The rental market has changed dramatically over the last decade and as ever, there are a bunch of resourceful people out there finding the best ways to provide a good home and get a good return for their property investment.

When we started out, renting weekly was the only way that you'd generally receive income from your rental property.  But now we're seeing lots of changes and the main ones are people moving to Airbnb or Renting by the room to maximise their return.  But there are some pitfalls of this when it comes to bank funding.

In this blog we discuss Renting by the Room - If you'd like to see the ins and outs of funding an Airbnb then click this link.

For those of you not familiar with this, in this situation a landlord will have tenancy agreements with each of the individual tenants and they will simply rent a room in a house, rather than jointly renting the house as a collaborative group of flatmates.

Generally the landlord will provide a semi furnished house and room.  They will cover the power and internet and charge the tenant an "all inclusive" price each week.

This suits a lot of tenants who don't want to be bogged down with utility bills, long term contracts and the hassle of finding a group of people to rent a house together.

Unless you've been doing this for a number of years already and can show the bank a summary of your income and expenses (the bank will just use the profit amount as income) the bank are unlikely to use the income from renting by the room, but rather the rental income that would be received if the house was rented out as a whole.  

The effect this has is that although you may be seeing a great return in reality, the debt servicing required to get a mortgage may see you with quite a shortfall and it might make funding this type of property impossible.  As always, it's good to check first and get a pre approval in place.

Also, sometimes these situations occur in a specializsed "Hostel" type house where each room has it's on ensuite and is set up much more like a hostel living situation than a normal family home.

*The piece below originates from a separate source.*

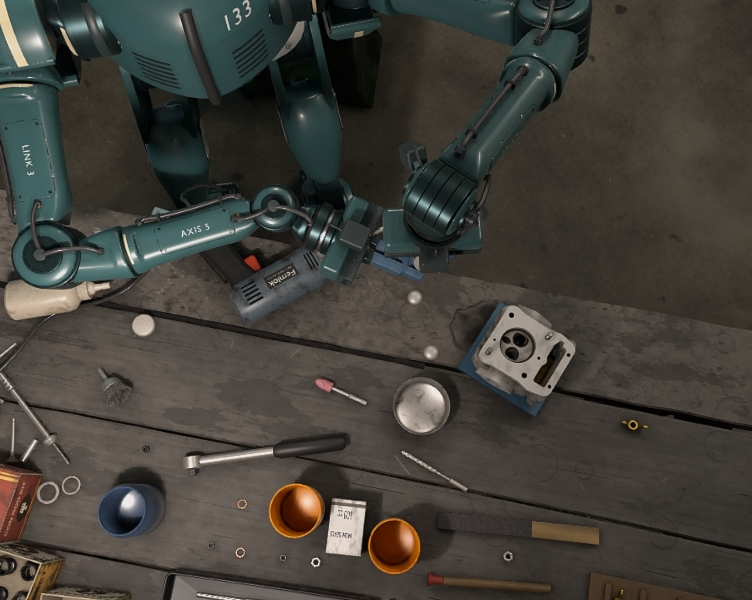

These properties can be questioned by the bank as the residual value of the property may be lower than a family home since it may not suit as wide a market if it was sold.  This could see a reduction in value if there was a forced sale.

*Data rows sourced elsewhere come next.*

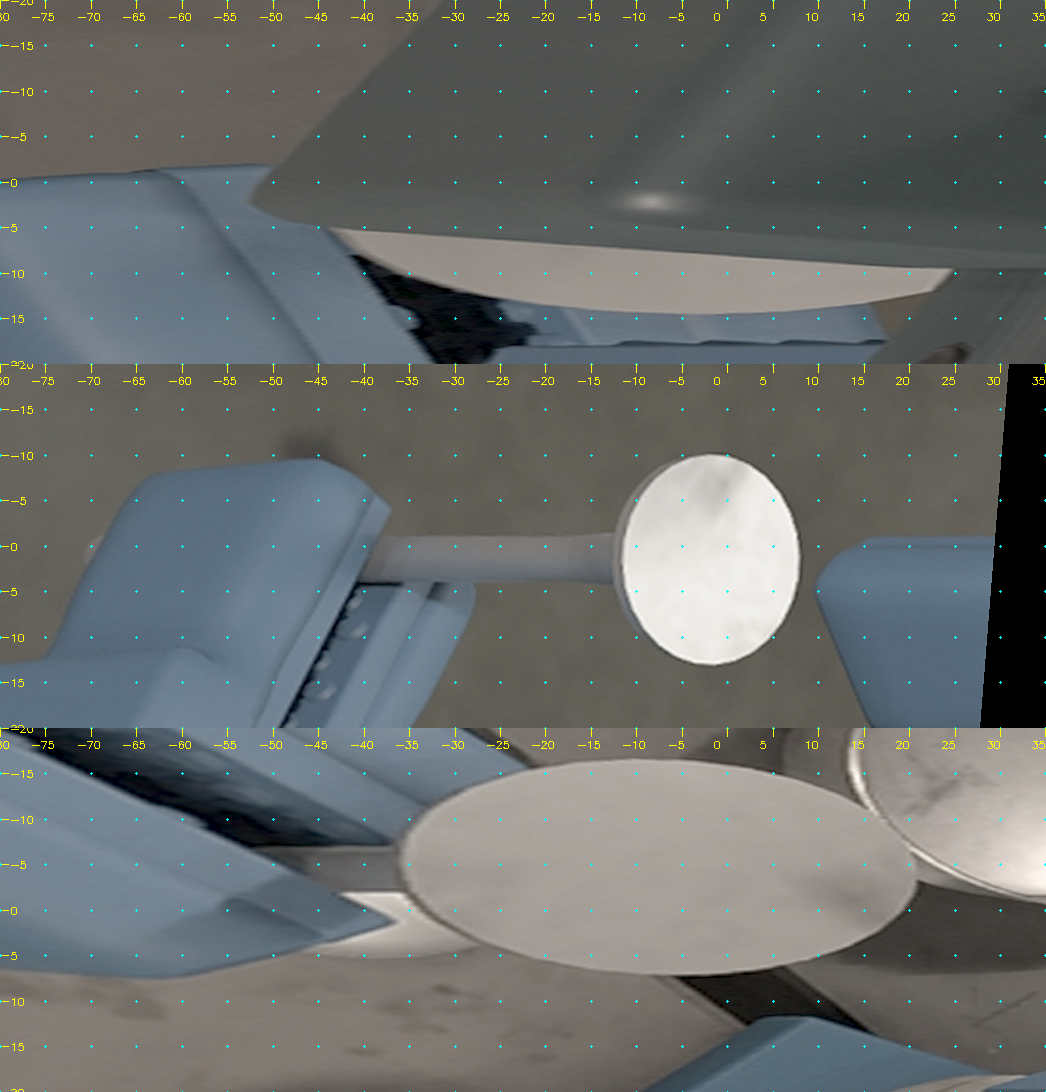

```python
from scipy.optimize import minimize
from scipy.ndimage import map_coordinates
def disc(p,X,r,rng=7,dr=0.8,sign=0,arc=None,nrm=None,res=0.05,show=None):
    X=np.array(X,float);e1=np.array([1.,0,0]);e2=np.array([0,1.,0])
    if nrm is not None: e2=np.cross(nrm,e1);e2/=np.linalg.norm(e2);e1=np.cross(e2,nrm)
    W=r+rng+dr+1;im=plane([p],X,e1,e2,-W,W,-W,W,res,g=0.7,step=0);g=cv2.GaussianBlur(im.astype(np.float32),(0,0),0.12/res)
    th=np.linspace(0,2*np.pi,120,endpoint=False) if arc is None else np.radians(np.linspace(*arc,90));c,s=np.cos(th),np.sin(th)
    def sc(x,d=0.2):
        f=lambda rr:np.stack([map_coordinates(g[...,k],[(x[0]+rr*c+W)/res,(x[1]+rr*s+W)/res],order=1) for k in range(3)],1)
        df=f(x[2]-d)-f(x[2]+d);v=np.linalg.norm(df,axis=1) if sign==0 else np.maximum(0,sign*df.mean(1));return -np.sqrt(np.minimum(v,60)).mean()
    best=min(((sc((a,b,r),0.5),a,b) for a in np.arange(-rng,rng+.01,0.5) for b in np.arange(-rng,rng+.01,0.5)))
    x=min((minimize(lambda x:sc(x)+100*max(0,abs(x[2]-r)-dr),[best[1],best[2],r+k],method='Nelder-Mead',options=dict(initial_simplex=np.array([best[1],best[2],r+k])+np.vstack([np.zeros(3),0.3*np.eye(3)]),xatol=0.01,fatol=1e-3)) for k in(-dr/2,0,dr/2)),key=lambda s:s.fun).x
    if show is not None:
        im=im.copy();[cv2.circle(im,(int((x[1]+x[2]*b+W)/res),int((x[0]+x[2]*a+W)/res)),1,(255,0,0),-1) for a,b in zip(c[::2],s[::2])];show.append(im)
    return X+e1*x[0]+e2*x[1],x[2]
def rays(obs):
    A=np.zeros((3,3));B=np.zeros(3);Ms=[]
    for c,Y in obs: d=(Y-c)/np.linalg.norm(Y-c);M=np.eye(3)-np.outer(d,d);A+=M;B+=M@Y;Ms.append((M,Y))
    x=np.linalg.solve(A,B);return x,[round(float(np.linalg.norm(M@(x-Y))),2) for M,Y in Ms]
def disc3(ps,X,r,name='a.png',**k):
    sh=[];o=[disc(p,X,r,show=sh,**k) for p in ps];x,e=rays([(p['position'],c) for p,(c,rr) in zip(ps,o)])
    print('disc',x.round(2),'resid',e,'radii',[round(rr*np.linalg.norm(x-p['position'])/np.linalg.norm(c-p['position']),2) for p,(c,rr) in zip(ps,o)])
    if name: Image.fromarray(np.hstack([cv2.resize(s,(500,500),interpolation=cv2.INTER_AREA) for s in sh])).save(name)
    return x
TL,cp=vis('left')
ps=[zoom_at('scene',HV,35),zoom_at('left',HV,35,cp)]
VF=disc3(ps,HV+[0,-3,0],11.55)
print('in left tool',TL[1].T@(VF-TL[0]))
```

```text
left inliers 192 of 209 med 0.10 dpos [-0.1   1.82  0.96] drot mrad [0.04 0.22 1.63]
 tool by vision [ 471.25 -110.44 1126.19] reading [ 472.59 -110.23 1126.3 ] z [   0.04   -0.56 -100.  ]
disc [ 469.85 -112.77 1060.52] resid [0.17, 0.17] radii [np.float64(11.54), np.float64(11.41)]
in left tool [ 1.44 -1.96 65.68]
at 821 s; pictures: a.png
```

If the bank sees that property as more of a "boarding house" than a standard house, then they might look to reduce the LVR they can lend to, and in some cases treat that property more like a commercial-type arrangement which can have implications for interest rates and the availability of interest only loans. 

In summary, there are definitely opportunities to think outside the box and make a better return on your investment but you should be doing your research and discuss with us how the specific property sits with your overall plans and portfolio from a lending perspective.  If we can present a good loan application and meet the bank's requirements it can be the difference between success and failure.

We'd love to hear from you if you're thinking about an investment like this.  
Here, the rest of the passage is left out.